A $450,000 preliminary settlement recently reached between a modeling agency and 123 unpaid interns who claimed the agency willfully misclassified them as exempt from state and federal wage and hour laws received preliminary approval by a federal district court (Davenport v. Elite Model Mgmt. Corp., 2014 BL 7534, S.D.N.Y., No. 1:13-cv-01061, preliminary approval granted 1/9/14). The interns claimed that the agency misclassified them to avoid paying regular and overtime wages for work completed during their month of employment around an annual fall fashion week. A final approval hearing is to be held May 1.
In another case, a ruling that a film company's unpaid interns were FLSA employees entitled to conditional certification of a collective action under the FLSA and class certification under New York labor laws is to be reviewed (Glatt v. Fox Searchlight Pictures, 2013 BL 251516, S.D.N.Y., No. 1:11-cv-06784, 9/17/13).
The court granted the motion for review after it found a “substantial basis” for disagreement about the status of unpaid interns under federal and state law.

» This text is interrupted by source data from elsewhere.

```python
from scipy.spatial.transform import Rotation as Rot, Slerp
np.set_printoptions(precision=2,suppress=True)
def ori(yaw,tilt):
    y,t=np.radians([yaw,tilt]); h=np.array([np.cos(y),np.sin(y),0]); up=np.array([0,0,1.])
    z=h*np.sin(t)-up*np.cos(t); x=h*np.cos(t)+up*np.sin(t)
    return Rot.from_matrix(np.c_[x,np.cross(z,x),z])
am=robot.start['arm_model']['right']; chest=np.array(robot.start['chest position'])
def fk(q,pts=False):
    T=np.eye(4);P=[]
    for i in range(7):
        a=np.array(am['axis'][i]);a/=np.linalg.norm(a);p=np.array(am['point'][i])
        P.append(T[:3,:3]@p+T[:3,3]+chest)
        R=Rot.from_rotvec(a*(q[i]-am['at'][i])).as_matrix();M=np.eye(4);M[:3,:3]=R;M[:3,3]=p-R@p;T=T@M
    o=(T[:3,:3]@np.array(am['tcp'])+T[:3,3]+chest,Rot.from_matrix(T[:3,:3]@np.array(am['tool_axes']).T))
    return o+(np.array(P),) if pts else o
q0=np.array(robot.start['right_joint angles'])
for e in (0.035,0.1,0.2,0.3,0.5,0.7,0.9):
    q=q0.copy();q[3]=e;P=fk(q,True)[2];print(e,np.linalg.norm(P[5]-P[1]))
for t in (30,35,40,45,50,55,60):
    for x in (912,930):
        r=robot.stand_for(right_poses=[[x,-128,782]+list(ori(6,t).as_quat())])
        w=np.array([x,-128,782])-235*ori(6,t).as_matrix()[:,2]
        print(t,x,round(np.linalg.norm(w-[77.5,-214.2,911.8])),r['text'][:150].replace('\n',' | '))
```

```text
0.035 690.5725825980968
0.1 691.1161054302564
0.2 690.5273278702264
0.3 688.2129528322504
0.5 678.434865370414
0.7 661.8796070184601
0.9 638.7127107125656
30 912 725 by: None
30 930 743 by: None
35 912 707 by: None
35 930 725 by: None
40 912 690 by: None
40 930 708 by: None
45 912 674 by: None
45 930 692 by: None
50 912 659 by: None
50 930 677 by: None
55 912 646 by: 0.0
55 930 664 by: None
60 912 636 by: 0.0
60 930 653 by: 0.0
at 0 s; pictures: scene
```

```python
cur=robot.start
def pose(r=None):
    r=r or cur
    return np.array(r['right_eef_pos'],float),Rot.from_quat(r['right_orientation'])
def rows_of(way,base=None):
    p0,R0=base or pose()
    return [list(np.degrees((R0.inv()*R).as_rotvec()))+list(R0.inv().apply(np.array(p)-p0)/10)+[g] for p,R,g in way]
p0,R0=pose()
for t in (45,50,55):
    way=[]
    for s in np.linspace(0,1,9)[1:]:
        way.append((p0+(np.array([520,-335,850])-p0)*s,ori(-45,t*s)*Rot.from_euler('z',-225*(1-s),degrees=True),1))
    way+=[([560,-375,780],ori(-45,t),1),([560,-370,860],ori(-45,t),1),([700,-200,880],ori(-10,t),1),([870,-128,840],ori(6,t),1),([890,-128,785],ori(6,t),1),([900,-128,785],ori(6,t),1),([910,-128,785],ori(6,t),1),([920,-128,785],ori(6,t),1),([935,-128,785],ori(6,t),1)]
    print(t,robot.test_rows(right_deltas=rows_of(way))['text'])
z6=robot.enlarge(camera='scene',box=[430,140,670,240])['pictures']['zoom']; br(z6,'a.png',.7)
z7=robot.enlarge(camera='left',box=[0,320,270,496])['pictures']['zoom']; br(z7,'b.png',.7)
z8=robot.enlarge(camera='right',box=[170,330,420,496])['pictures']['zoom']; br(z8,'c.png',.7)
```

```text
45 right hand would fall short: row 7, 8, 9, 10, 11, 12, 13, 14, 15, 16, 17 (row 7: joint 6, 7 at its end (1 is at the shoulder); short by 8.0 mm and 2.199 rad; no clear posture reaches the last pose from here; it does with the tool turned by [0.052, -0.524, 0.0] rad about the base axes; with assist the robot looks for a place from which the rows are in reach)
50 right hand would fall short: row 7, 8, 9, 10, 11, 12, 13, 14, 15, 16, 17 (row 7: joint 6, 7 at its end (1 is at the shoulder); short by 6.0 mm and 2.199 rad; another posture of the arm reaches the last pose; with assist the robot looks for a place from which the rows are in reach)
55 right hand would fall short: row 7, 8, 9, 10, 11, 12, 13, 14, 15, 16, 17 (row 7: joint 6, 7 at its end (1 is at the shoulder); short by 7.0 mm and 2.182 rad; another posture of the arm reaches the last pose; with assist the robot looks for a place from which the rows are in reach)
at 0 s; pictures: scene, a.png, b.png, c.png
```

The court's analysis of the interns' employee status conflicts with a ruling in a case involving an intern for Hearst publishing company, it said.
In Wang v. Hearst, an intern claimed to have worked up to 55 hours a week with no pay during four months at Harper's Bazaar magazine. She claimed that the employer's misclassification of workers as unpaid interns violated the minimum wage, overtime and recordkeeping provisions of the FLSA and New York law. The court said the interns had not shown that they were employees covered by federal and state laws (Wang v. Hearst Corp,20 WH Cases 2d 1490, 2013 BL 122761 (S.D.N.Y. 2013). The case was appealed.